A vector, matrix, list, or data frame containing
the predictions.
labels
A vector, matrix, list, or data frame containing the
true class labels. Must have the same dimensions as 'predictions'.
label.ordering
The default
ordering (cf.details) of the classes can be changed by supplying a vector
containing the negative and the positive class label.
Details
'predictions' and 'labels' can simply be vectors of the same
length. However, in the case of cross-validation data, different
cross-validation runs can be provided as the *columns* of a matrix or
data frame, or as the entries of a list. In the case of a matrix or
data frame, all cross-validation runs must have the same length, whereas
in the case of a list, the lengths can vary across the cross-validation
runs. Internally, as described in section 'Value', all of these input
formats are converted to list representation.
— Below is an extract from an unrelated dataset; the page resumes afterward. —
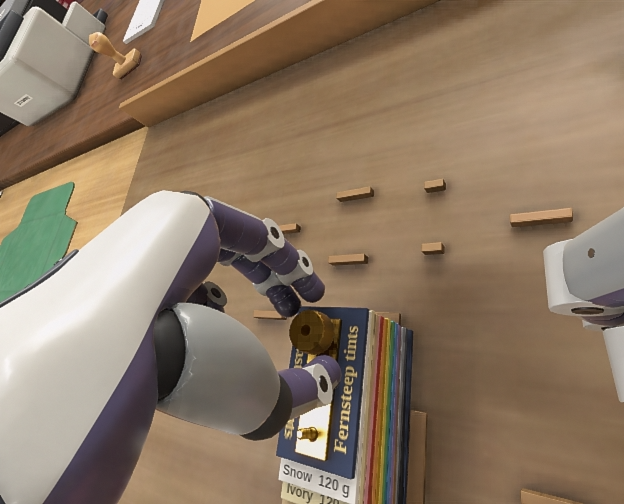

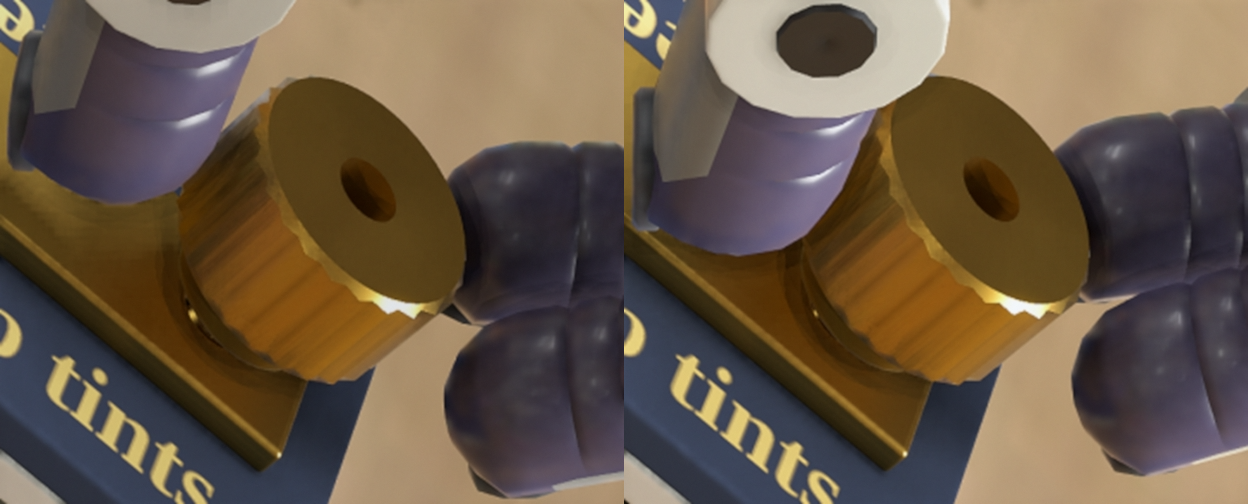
Since scoring classifiers give relative tendencies towards a negative
(low scores) or positive (high scores) class, it has to be declared
which class label denotes the negative, and which the positive class.
Ideally, labels should be supplied as ordered factor(s), the lower
level corresponding to the negative class, the upper level to the
positive class. If the labels are factors (unordered), numeric,
logical or characters, ordering of the labels is inferred from
R's built-in < relation (e.g. 0 < 1, -1 < 1, 'a' < 'b',
FALSE < TRUE). Use label.ordering to override this default
ordering. Please note that the ordering can be locale-dependent
e.g. for character labels '-1' and '1'.
Currently, ROCR supports only binary classification (extensions toward
multiclass classification are scheduled for the next release,
however). If there are more than two distinct label symbols, execution
stops with an error message. If all predictions use the same two
symbols that are used for the labels, categorical predictions are
assumed. If there are more than two predicted values, but all numeric,
continuous predictions are assumed (i.e. a scoring
classifier). Otherwise, if more than two symbols occur in the
predictions, and not all of them are numeric, execution stops with an
error message.
# create a simple prediction object
library(ROCR)
data(ROCR.simple)
pred <- prediction(ROCR.simple$predictions,ROCR.simple$labels)
Results
R version 3.3.1 (2016-06-21) -- "Bug in Your Hair"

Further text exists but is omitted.